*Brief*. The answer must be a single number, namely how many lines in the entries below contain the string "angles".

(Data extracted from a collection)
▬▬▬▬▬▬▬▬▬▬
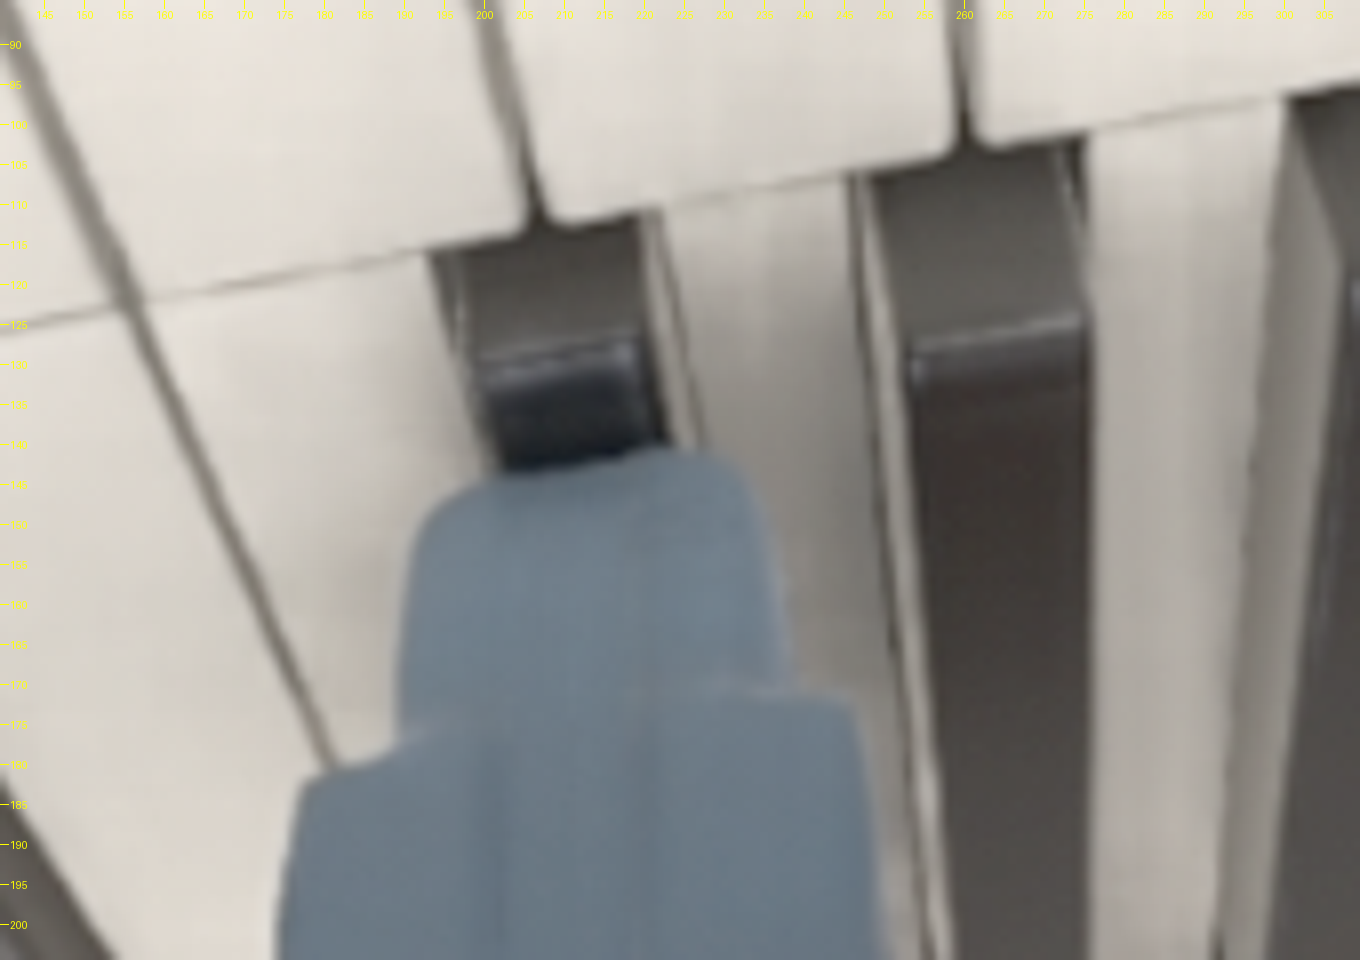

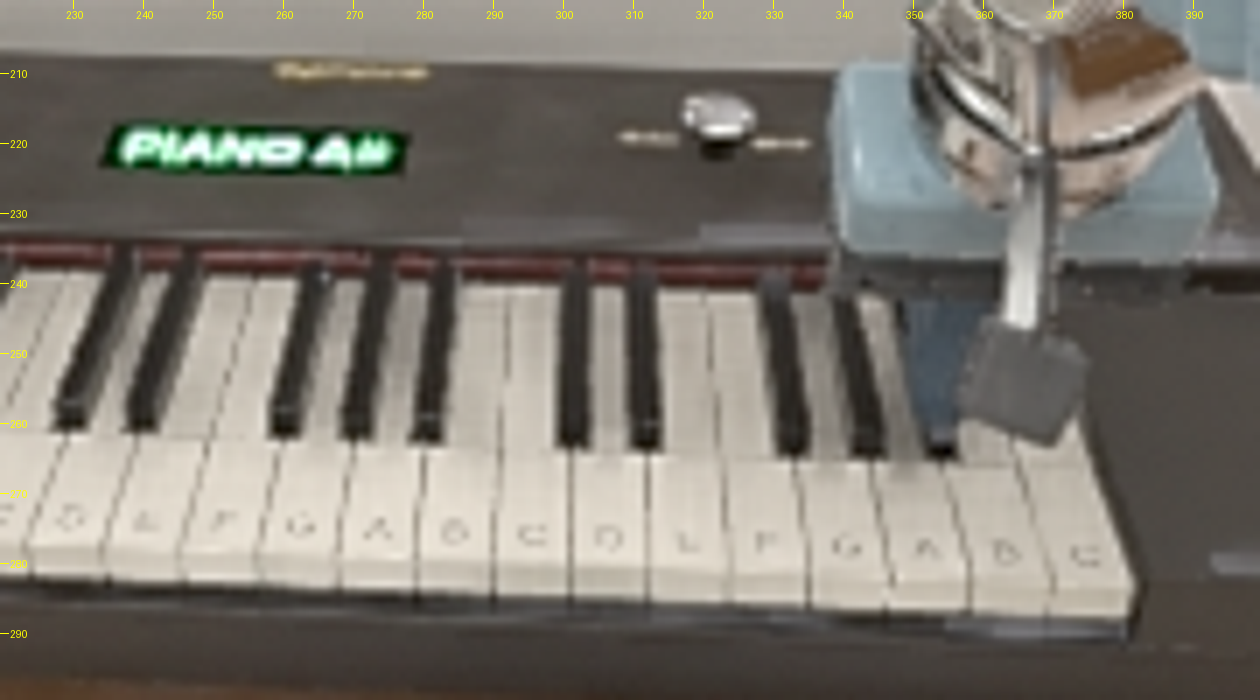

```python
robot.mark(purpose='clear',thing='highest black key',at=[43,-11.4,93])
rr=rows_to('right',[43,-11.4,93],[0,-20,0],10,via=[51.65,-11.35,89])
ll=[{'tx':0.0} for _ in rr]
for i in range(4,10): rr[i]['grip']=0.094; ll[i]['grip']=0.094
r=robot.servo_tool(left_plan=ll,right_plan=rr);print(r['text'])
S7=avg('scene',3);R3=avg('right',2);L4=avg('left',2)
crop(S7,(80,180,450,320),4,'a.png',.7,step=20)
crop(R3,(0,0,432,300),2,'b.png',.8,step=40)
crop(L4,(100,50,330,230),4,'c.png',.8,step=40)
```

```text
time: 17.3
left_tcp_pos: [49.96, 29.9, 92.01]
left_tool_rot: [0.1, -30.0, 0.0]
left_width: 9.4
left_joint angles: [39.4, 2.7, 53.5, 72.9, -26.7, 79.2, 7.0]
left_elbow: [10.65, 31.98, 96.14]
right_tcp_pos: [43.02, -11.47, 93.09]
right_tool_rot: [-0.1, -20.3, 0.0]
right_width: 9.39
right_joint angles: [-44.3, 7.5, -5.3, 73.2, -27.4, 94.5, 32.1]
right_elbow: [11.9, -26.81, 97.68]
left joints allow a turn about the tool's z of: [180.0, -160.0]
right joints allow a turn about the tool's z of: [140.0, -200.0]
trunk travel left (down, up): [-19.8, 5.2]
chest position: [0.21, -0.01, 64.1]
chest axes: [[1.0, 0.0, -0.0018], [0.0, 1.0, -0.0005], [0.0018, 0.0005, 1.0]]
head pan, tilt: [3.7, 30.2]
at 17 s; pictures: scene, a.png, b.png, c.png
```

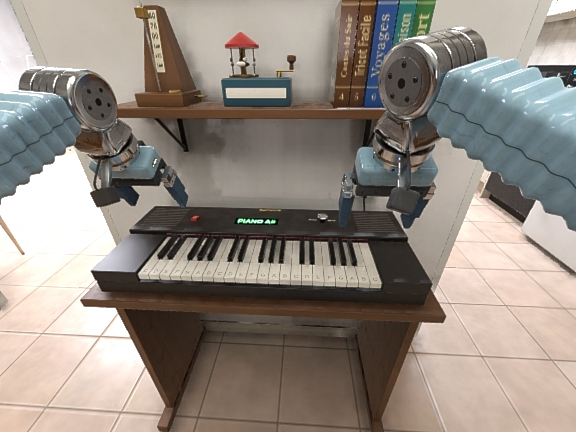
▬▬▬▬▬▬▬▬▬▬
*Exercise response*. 2